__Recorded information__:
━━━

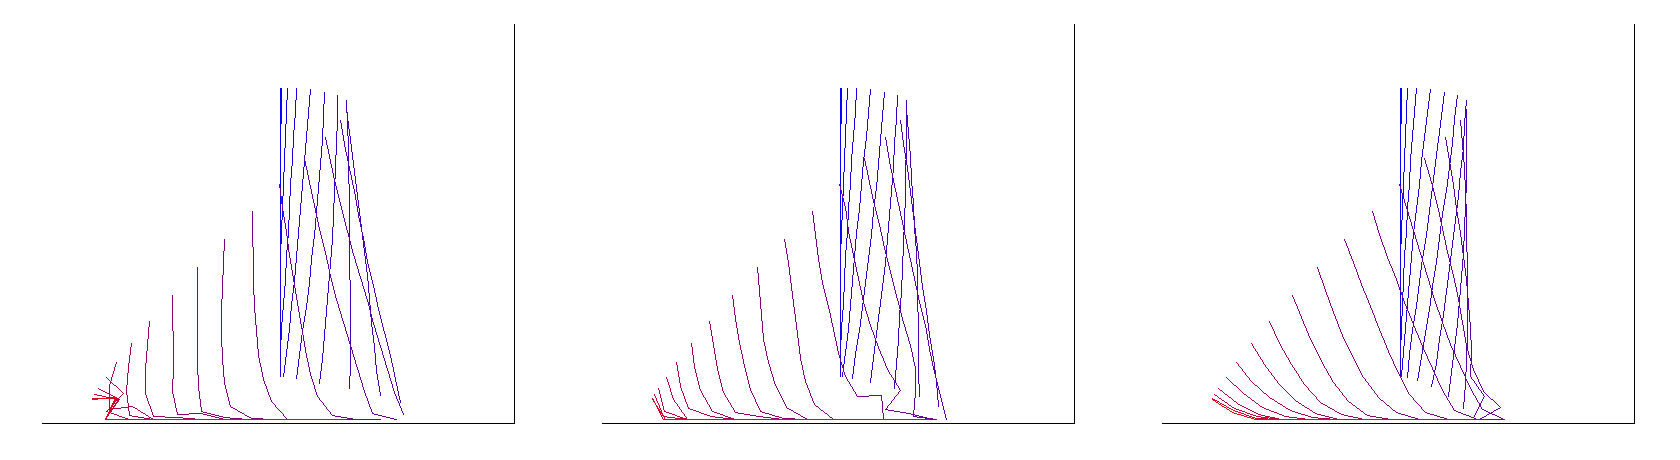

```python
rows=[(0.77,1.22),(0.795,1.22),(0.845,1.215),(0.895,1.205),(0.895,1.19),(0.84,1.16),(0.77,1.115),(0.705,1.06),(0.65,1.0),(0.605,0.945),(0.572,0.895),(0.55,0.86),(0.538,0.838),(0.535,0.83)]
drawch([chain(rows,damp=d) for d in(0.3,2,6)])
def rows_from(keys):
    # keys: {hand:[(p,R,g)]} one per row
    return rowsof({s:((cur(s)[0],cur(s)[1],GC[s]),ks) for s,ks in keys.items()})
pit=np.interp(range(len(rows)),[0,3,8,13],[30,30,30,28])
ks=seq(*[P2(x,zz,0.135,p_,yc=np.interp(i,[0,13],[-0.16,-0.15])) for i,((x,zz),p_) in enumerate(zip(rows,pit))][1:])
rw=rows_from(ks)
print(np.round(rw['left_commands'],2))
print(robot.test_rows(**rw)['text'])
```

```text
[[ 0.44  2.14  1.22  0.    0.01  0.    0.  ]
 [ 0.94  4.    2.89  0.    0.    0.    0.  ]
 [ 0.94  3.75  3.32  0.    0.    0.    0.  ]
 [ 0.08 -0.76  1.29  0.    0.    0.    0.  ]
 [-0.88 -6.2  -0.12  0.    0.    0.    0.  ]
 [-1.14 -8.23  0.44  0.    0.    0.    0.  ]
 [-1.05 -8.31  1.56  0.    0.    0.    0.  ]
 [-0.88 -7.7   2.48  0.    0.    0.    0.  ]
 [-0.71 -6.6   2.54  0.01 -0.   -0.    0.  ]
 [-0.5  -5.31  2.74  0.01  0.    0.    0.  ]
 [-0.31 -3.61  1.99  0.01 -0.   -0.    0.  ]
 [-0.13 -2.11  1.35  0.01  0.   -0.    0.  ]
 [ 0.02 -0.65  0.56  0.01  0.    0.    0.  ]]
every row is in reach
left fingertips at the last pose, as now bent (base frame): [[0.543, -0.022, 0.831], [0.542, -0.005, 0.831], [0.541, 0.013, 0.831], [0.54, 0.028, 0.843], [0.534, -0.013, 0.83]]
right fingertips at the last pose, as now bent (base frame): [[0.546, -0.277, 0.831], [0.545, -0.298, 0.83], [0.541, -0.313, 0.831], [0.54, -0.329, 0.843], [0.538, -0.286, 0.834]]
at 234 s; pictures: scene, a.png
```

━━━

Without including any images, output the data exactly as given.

```python
rows=[(0.77,1.22),(0.795,1.22),(0.845,1.215),(0.895,1.205),(0.895,1.19),(0.84,1.16),(0.77,1.115),(0.705,1.06),(0.65,1.0),(0.605,0.945),(0.572,0.895),(0.55,0.86),(0.538,0.838),(0.535,0.83)]
drawch([chain(rows,damp=d) for d in(0.3,2,6)])
def rows_from(keys):
    # keys: {hand:[(p,R,g)]} one per row
    return rowsof({s:((cur(s)[0],cur(s)[1],GC[s]),ks) for s,ks in keys.items()})
pit=np.interp(range(len(rows)),[0,3,8,13],[30,30,30,28])
ks=seq(*[P2(x,zz,0.135,p_,yc=np.interp(i,[0,13],[-0.16,-0.15])) for i,((x,zz),p_) in enumerate(zip(rows,pit))][1:])
rw=rows_from(ks)
print(np.round(rw['left_commands'],2))
print(robot.test_rows(**rw)['text'])
```

```text
[[ 0.44  2.14  1.22  0.    0.01  0.    0.  ]
 [ 0.94  4.    2.89  0.    0.    0.    0.  ]
 [ 0.94  3.75  3.32  0.    0.    0.    0.  ]
 [ 0.08 -0.76  1.29  0.    0.    0.    0.  ]
 [-0.88 -6.2  -0.12  0.    0.    0.    0.  ]
 [-1.14 -8.23  0.44  0.    0.    0.    0.  ]
 [-1.05 -8.31  1.56  0.    0.    0.    0.  ]
 [-0.88 -7.7   2.48  0.    0.    0.    0.  ]
 [-0.71 -6.6   2.54  0.01 -0.   -0.    0.  ]
 [-0.5  -5.31  2.74  0.01  0.    0.    0.  ]
 [-0.31 -3.61  1.99  0.01 -0.   -0.    0.  ]
 [-0.13 -2.11  1.35  0.01  0.   -0.    0.  ]
 [ 0.02 -0.65  0.56  0.01  0.    0.    0.  ]]
every row is in reach
left fingertips at the last pose, as now bent (base frame): [[0.543, -0.022, 0.831], [0.542, -0.005, 0.831], [0.541, 0.013, 0.831], [0.54, 0.028, 0.843], [0.534, -0.013, 0.83]]
right fingertips at the last pose, as now bent (base frame): [[0.546, -0.277, 0.831], [0.545, -0.298, 0.83], [0.541, -0.313, 0.831], [0.54, -0.329, 0.843], [0.538, -0.286, 0.834]]
at 234 s; pictures: scene, a.png
```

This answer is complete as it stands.